Oregon (SB 684) – Oregon expands the scope of protected data and notification requirements for vendors
Effective January 1, 2020, the Oregon Consumer Information Protection Act extends certain data breach notification requirements to vendors. Vendors must now notify any contracted “covered entity” within 10-days of discovering a breach of security, as well as the Attorney General, if the breach involves more than 250 consumers or if the number of individuals effected is unknown. Notification to the Attorney General is not required by vendors if the covered entity has already notified the Attorney General. The law also expands the definition of “personal information” to include “user names or other means of identifying a consumer for the purpose of permitting access to the consumer’s account.”
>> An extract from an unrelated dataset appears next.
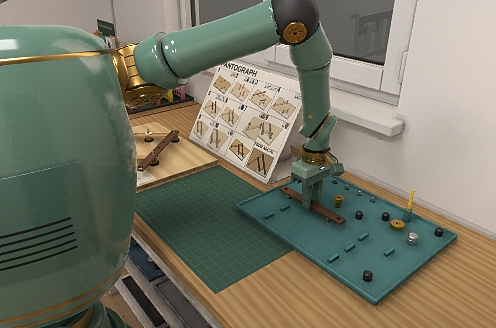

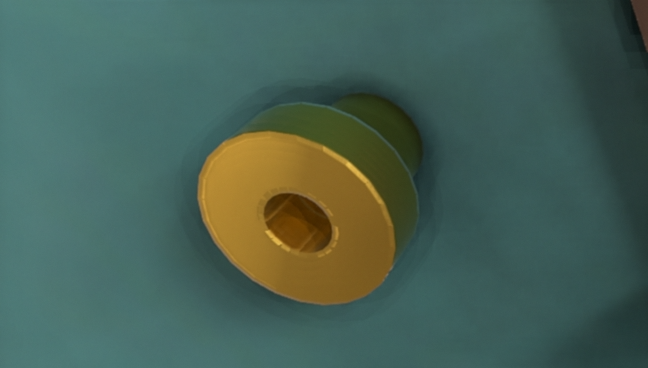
Texas (HB 4390) – Texas adds definitive notification timeline and establishes an advisory council
Effective January 1, 2020, amendments to the Texas Identity Theft Enforcement and Protection Act law require businesses to send breach notifications (1) to affected individuals without “unreasonable delay,” but no later than 60-days after identifying such breach, and (2) to the Texas Attorney General within 60-days of identifying the breach, provided that the breach effects at least 250 Texas residents. Moreover, the law establishes a Texas Privacy Protection Advisory Council consisting of 15 appointed members who are “to study data privacy laws in [the] state, other states, and relevant foreign jurisdictions.”
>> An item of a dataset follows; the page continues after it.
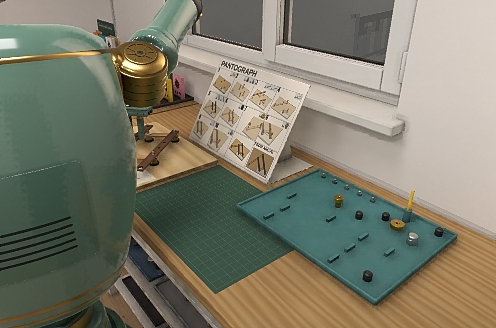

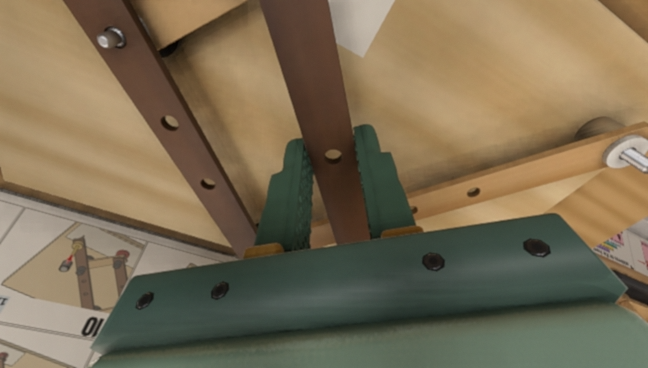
Washington (HB 1071) – Washington expands the definition of personal information and sets new notification requirements
Effective March 1, 2020, the definition of “personal information” is expanded to include the following categories: birthdate; unique private keys for signing electronic records; student, military, or password identification numbers; medical information; biometric information; and online login credentials. Businesses may send breach notifications by email, unless the breach involves the credentials associated with that email account. If the breach effects more than 500 residents, then the entity must provide notice to the Attorney General, identifying the type of information exposed, the time frame of exposure, the steps taken to fix the breach, and a copy of the notice sent to affected individuals. Entities must provide updated notice to the Attorney General if any information required to be provided to the Attorney General is unknown at the time the notice is filed. Lastly, the law reduces the prior 45-day notification timeline to 30-days.